- Bleary Location within County Down
- Population: 1,009 (estimate based on 2011 census)
- Irish grid reference: J073540
- • Belfast: 24 mi (39 km)
- District: Armagh City, Banbridge and Craigavon;
- County: County Down;
- Country: Northern Ireland
- Sovereign state: United Kingdom
- Post town: CRAIGAVON
- Postcode district: BT63 BT66
- Dialling code: 028
- UK Parliament: Upper Bann;
- NI Assembly: Upper Bann;
- Website: www.craigavon.gov.uk

= Bleary =

Village in County Down, Northern Ireland

Bleary (likely ) is a small village and townland in County Down, Northern Ireland. It is near the County Armagh border and the settlements of Craigavon, Lurgan and Portadown. In the 2011 Census its population was counted as part of Craigavon. It lies within the Armagh City, Banbridge and Craigavon area.

==History==

===The Troubles===

- 18 June 1972 - Three British soldiers (Arthur McMillan (aged 37), Ian Mutch (aged 31) and Colin Leslie (aged 26)) were killed in an IRA booby-trap bomb attack. The bomb had been left in a derelict house in Bleary.
- 27 April 1975 - Loyalists shot dead three people in Bleary Darts Club. See Bleary Darts Club shooting
- 28 October 1993 - The UVF shot dead two Catholic brothers (Gerrard Cairns, 22, and Rory Cairns, 18) at their home in front of their eleven-year-old sister in Bleary, County Down.

== Education ==
- Bleary Primary School

==Demography==
===2011 Census===
On Census day (27 March 2011) there were 1,009 people living in Bleary.

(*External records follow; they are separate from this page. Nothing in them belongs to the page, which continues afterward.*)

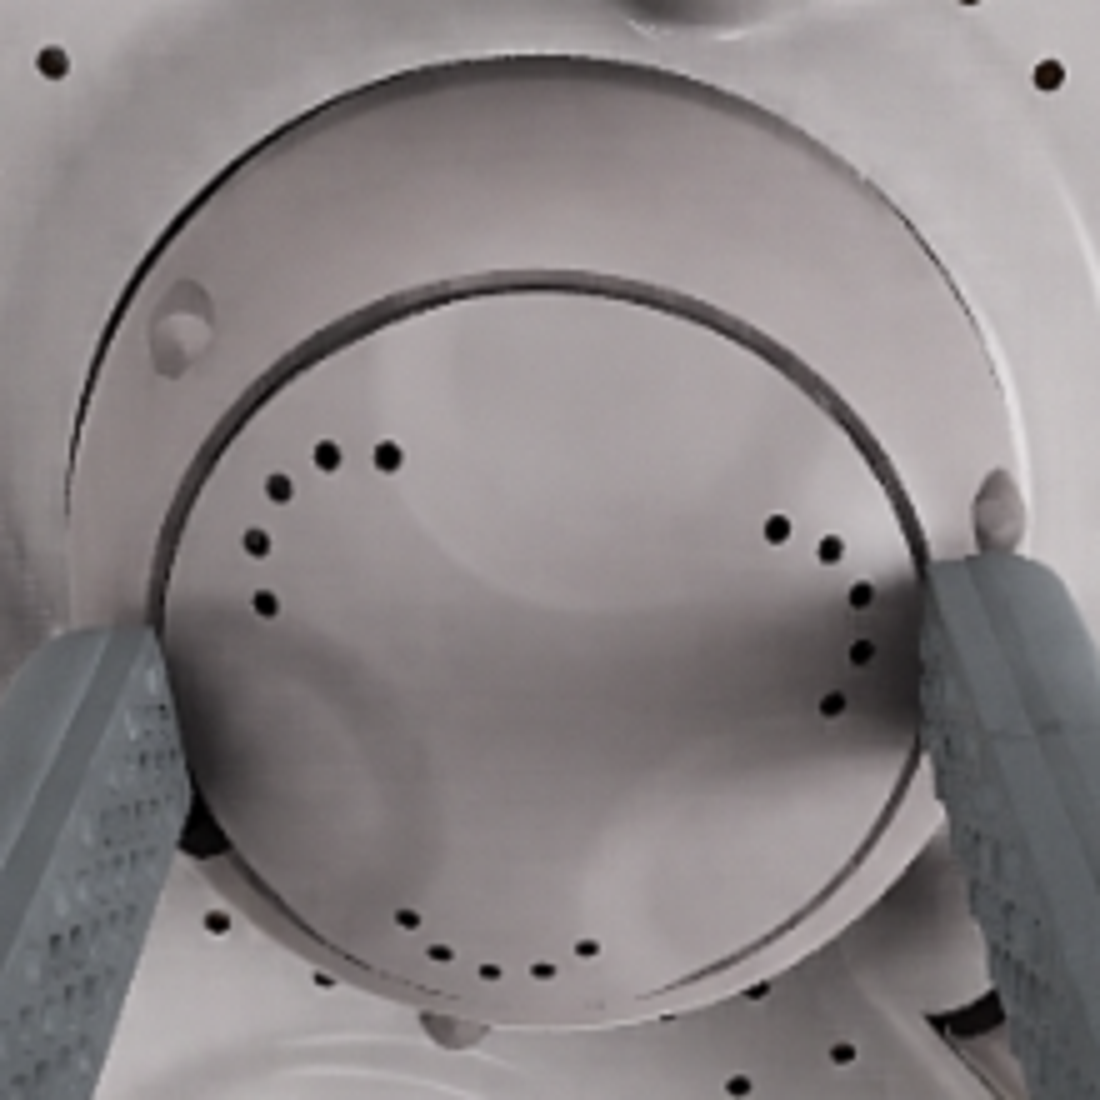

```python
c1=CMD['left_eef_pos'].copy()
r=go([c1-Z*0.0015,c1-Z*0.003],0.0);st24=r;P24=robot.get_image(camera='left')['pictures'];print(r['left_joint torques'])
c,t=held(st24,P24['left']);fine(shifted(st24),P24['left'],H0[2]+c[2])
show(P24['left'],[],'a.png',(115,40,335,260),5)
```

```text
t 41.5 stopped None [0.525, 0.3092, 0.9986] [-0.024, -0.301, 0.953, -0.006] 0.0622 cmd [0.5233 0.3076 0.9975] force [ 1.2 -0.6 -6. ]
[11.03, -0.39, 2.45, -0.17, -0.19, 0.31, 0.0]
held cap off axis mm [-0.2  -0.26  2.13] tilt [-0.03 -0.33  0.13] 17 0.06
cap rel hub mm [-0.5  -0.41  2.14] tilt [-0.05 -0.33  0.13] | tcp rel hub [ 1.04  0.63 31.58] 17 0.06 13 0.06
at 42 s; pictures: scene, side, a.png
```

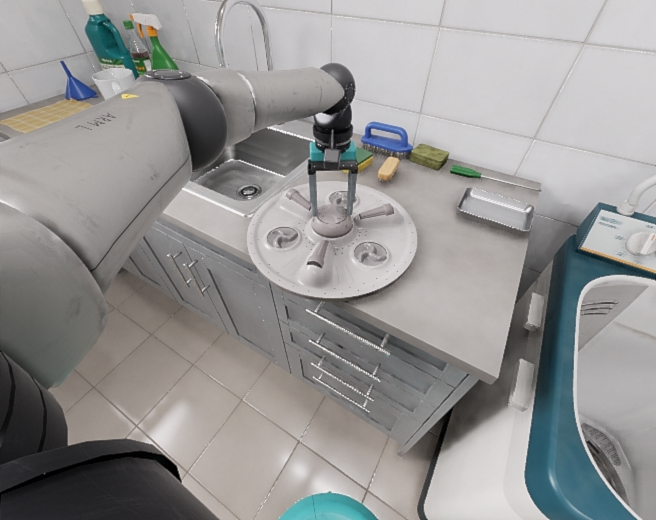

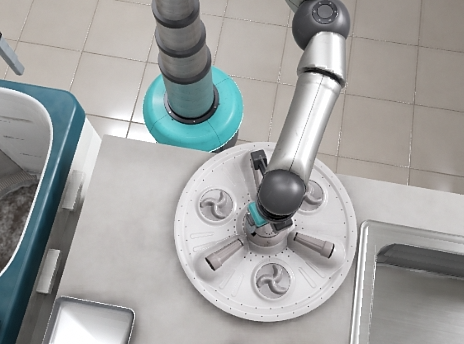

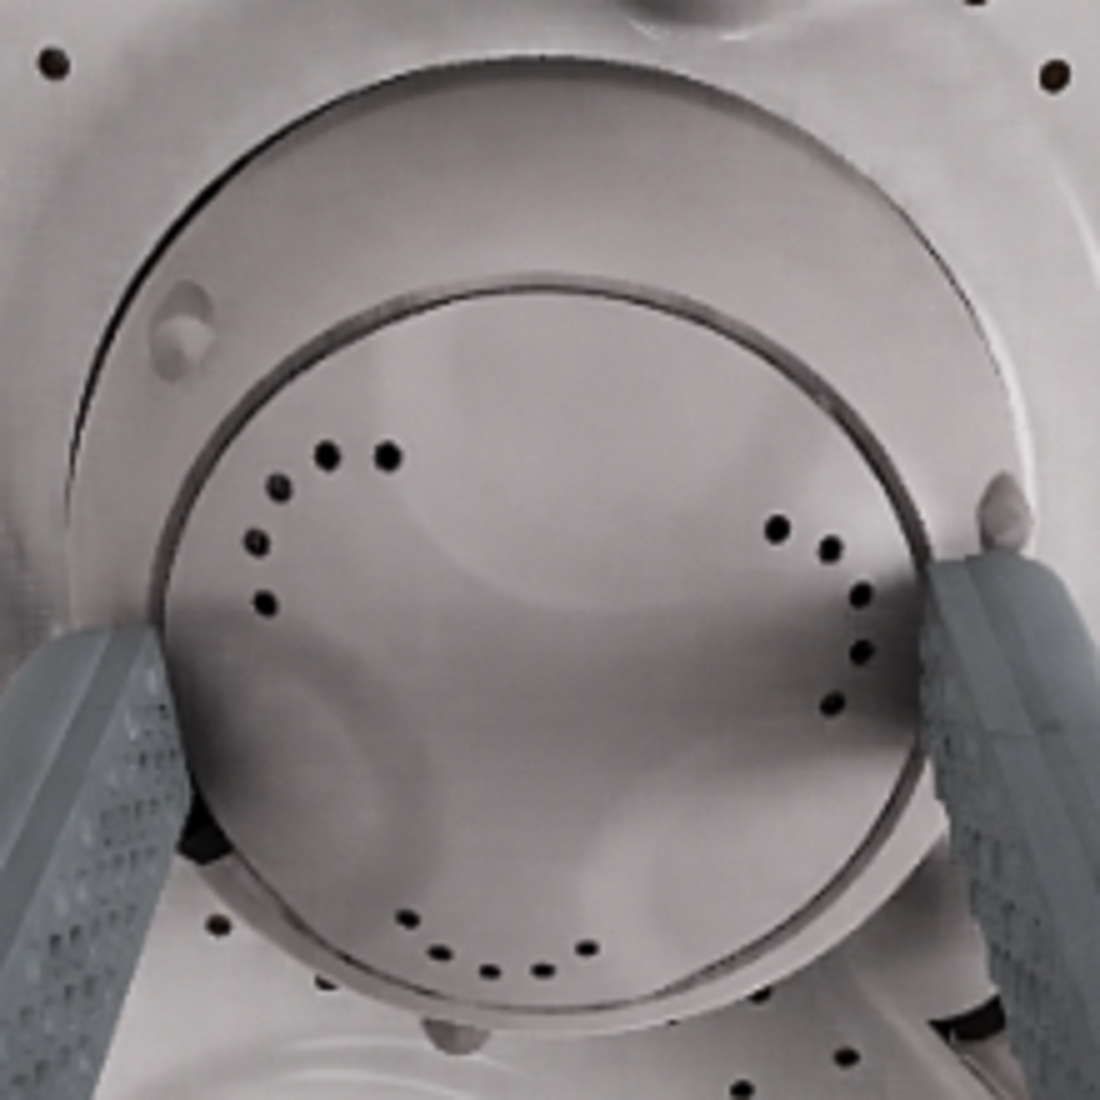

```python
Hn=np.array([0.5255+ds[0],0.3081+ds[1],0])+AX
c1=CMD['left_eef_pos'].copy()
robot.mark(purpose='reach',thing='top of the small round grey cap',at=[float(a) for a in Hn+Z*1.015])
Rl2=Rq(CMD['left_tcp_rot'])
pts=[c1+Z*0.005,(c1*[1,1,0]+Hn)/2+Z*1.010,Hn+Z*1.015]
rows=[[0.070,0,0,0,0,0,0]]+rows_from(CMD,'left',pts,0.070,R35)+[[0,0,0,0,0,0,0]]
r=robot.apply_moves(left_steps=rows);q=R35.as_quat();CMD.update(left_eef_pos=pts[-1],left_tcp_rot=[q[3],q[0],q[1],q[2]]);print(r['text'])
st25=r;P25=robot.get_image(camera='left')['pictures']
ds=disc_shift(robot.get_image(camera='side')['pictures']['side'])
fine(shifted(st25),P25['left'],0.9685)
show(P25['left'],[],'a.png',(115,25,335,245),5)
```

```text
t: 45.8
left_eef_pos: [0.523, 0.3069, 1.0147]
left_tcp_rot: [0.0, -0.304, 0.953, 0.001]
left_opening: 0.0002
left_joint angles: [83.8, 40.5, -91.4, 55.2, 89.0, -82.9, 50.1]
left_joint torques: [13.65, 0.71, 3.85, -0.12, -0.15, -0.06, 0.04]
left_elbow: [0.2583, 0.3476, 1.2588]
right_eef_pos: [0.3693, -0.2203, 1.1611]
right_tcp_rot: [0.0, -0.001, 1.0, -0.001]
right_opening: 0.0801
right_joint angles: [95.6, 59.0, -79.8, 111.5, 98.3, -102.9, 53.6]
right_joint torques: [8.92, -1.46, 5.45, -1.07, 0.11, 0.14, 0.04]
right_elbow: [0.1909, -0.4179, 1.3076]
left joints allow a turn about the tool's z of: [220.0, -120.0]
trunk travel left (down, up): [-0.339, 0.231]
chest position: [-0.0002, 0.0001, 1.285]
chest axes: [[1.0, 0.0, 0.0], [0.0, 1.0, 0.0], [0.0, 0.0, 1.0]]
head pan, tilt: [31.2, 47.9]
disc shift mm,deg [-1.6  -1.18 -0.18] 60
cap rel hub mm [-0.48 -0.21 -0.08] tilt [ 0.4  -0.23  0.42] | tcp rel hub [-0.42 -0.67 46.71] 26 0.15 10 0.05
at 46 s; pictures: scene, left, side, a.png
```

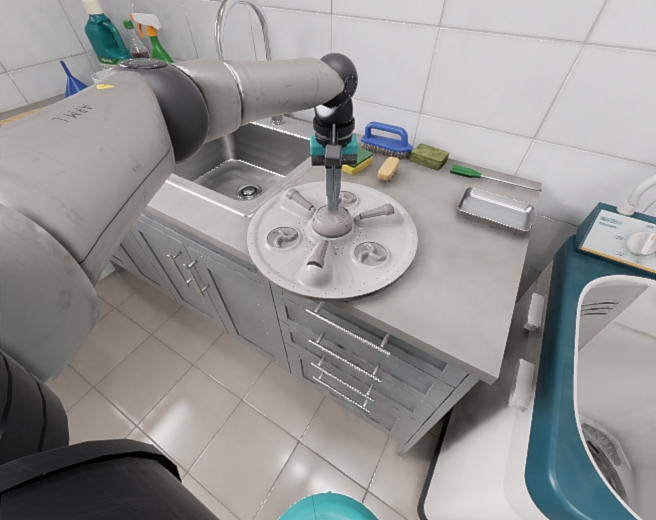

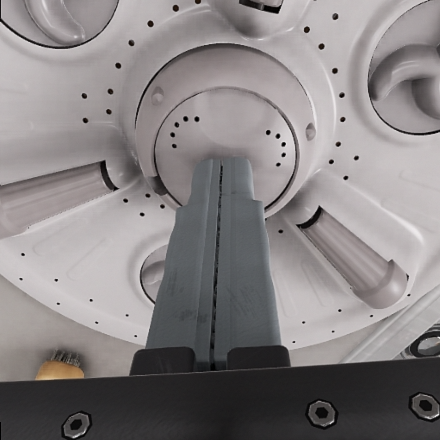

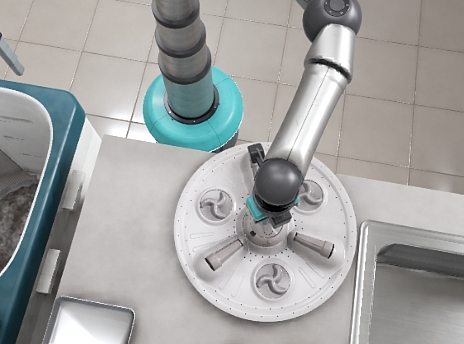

- 51.5% belong to or were brought up in a 'Protestant and Other Christian (including Christian related)' religion and 40.6% belong to or were brought up in the Catholic religion.
- 53.6% indicated that they had a British national identity, 20.4% had an Irish national identity, and 32.4% had a Northern Irish national identity.

There were 4,081 people living in the Bleary ward.

- 73.1% belong to or were brought up in a 'Protestant and Other Christian (including Christian related)' religion and 19.9% belong to or were brought up in the Catholic religion.
- 70.65% indicated that they had a British national identity, 11.43% had an Irish national identity, and 27.17% had a Northern Irish national identity.